There are many different ways to approach this problem; .Net allows several approaches, and depending on how strictly you wish to adhere to the OCP, you may use differing approaches.

Now that we’ve seen the basic functionality, along with the code for the hook, let’s look into the extended functions.

Custom Functionality

Inside the main code directory of the repo (assuming that you’ve pulled it down) are three directories; src and test are the usual standard ones, but there is an additional one called extended . This contains a completely separate .Net solution, as shown in Figure 5-4.
Figure 5-4

Directory structure

The code inside this solution is shown in Listing 5-23.
    public class CommitCustomerData
    {
        public void After(string parameter)
        {
            Console.WriteLine(parameter);
            using var doc = JsonDocument.Parse(parameter);
            var element = doc.RootElement;
            foreach (var eachElement in element.EnumerateArray())
            {
                string name = eachElement.GetProperty("Name").GetString();
                decimal creditLimit = eachElement.GetProperty("CreditLimit").GetDecimal();
                if (creditLimit > 300)
                {
                    Console.WriteLine($"{name} has a credit limit in excess of £300!");
                }
            }
        }
    }
Listing 5-23

CommitCustomerData Extension Class

Again, let’s break this down. The first thing to note is that we are not trying to deserialize the data. We can’t have any dependency on the core code base whatsoever, and so we cannot share or rely on the structure of the JSON; as a result, we just treat it like a string and manually parse it. As stated earlier, this can be considered a better practice, depending on your use case.

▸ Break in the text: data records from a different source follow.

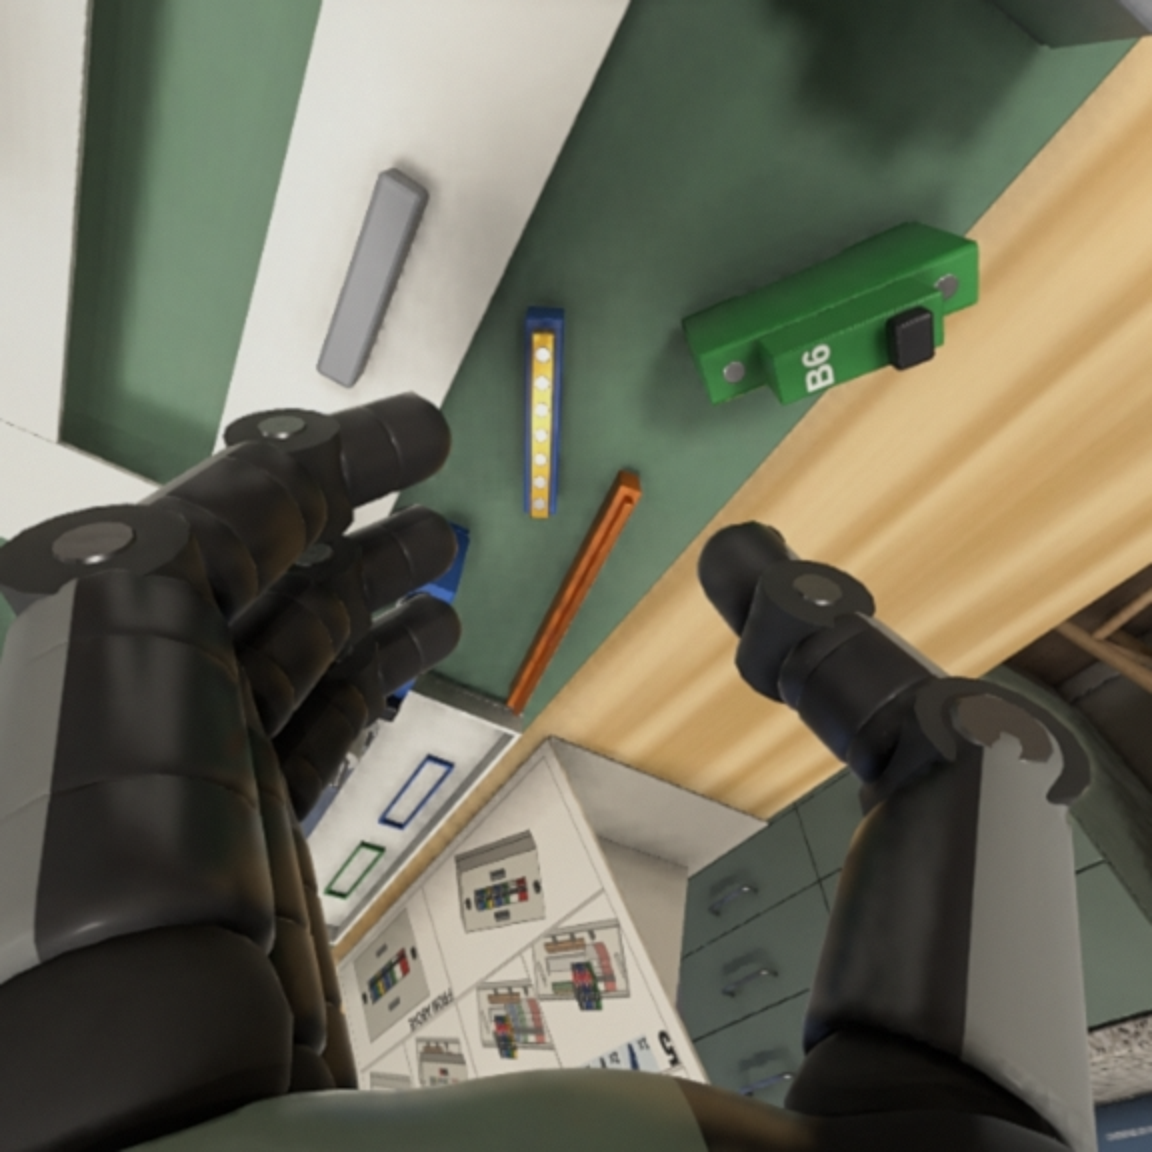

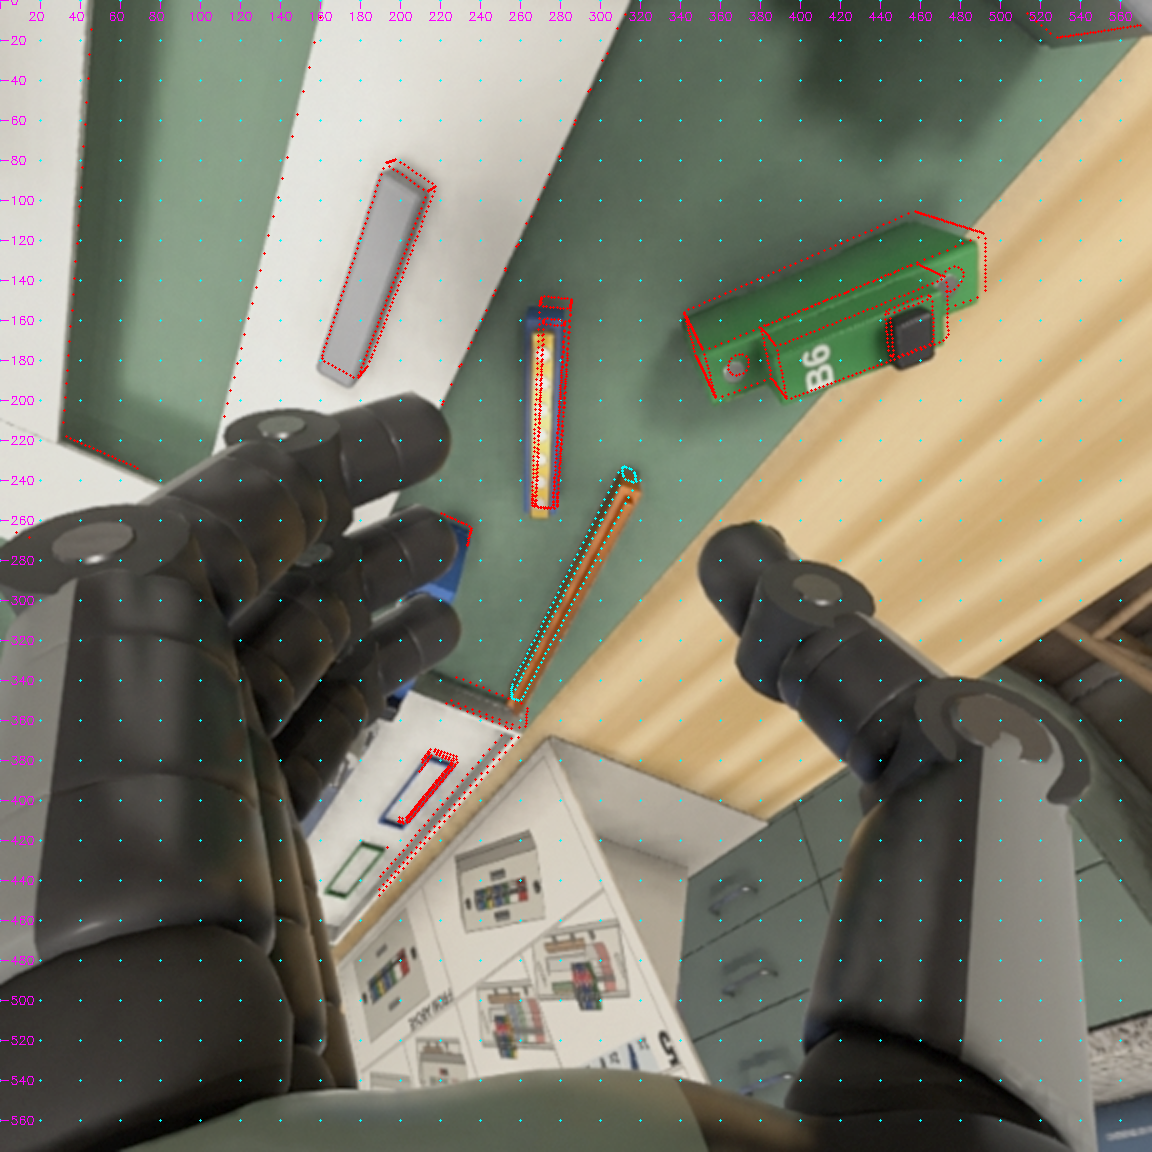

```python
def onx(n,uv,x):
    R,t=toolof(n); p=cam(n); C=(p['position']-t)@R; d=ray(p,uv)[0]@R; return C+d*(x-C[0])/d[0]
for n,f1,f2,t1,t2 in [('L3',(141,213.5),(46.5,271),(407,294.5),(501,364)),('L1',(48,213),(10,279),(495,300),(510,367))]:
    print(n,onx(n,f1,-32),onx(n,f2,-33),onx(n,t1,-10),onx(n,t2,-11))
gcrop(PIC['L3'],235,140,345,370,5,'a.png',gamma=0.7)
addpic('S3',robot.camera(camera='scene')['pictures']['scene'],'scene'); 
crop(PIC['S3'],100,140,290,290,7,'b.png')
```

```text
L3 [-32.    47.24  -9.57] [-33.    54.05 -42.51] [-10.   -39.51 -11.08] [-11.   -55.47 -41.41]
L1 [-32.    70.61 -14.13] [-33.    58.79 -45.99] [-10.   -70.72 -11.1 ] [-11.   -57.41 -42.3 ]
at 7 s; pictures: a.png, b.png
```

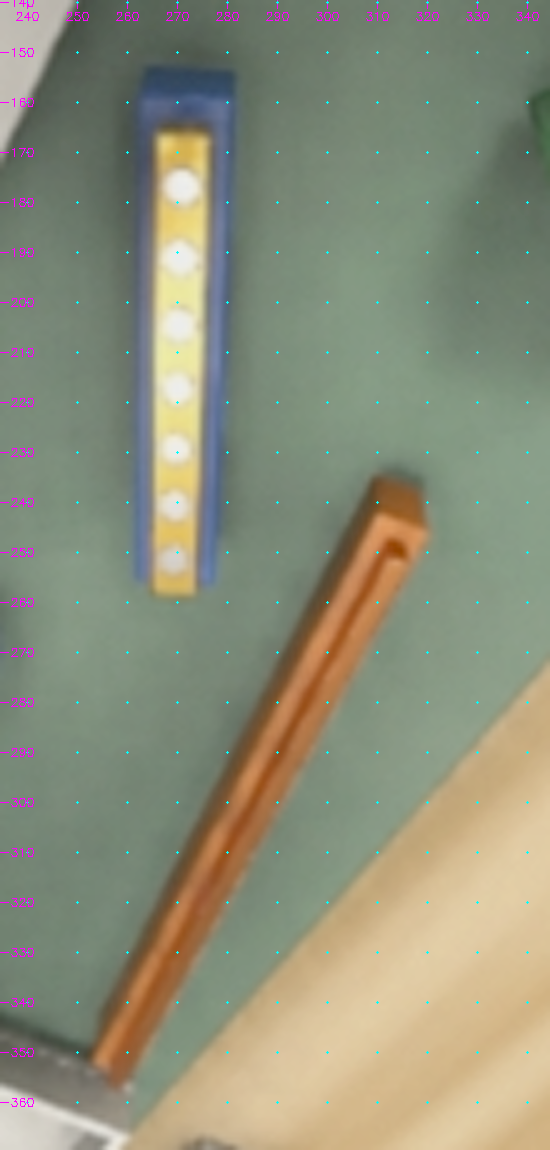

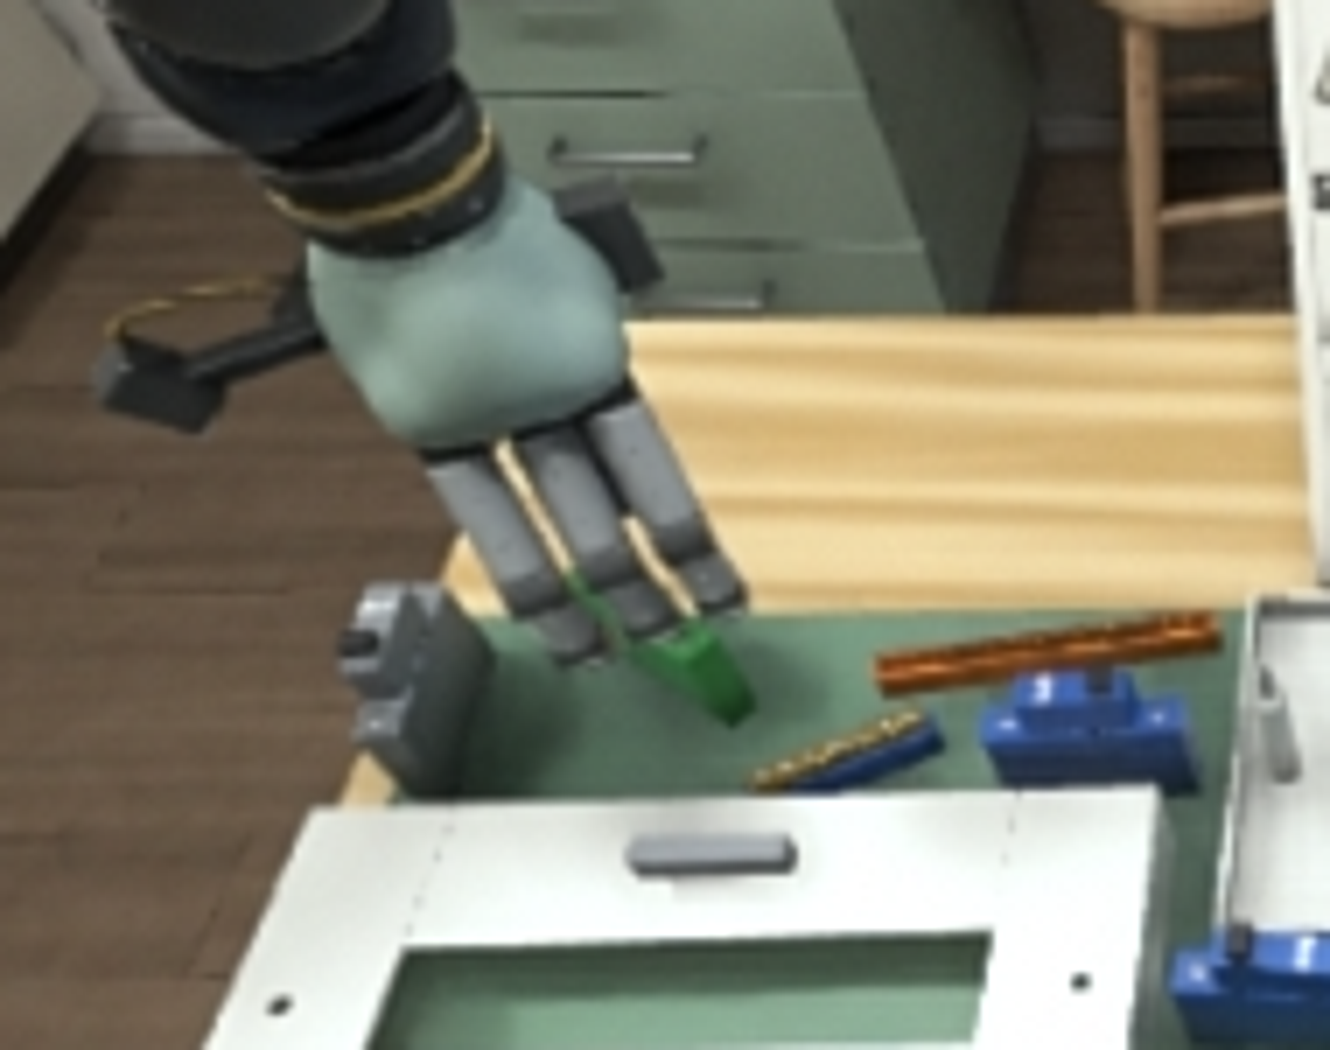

Once we’ve parsed the data, we simply iterate and display a warning where the credit limit is greater than a given amount. This is compiled to a .Net Assembly and then simply copied into the output directory of the main project. We can then change this functionality without ever touching the core code base.

Summary

We have now finally looked at the SOLID principles, specifically focusing on the Open-Closed Principle . I like to think that once you’ve spent time thinking about such principles, you find that your code simply looks better and becomes more extensible. Much like the practice of test-driven development, after some time, even if you stop writing the tests first, the code is still written as though you were.

Writing extensible software is something that every software engineer is expected to do; however, what this means can vary hugely. The example that we’ve given in this chapter, of allowing the user of the software to extend it, is an extreme case; however, the principles that we’ve discussed can work across the extensible spectrum.

We should also consider that making something extensible often opens up a security vulnerability. We can often mitigate such vulnerabilities, but we need to realize that they are there and have a feel for the potential damage they can do to our system.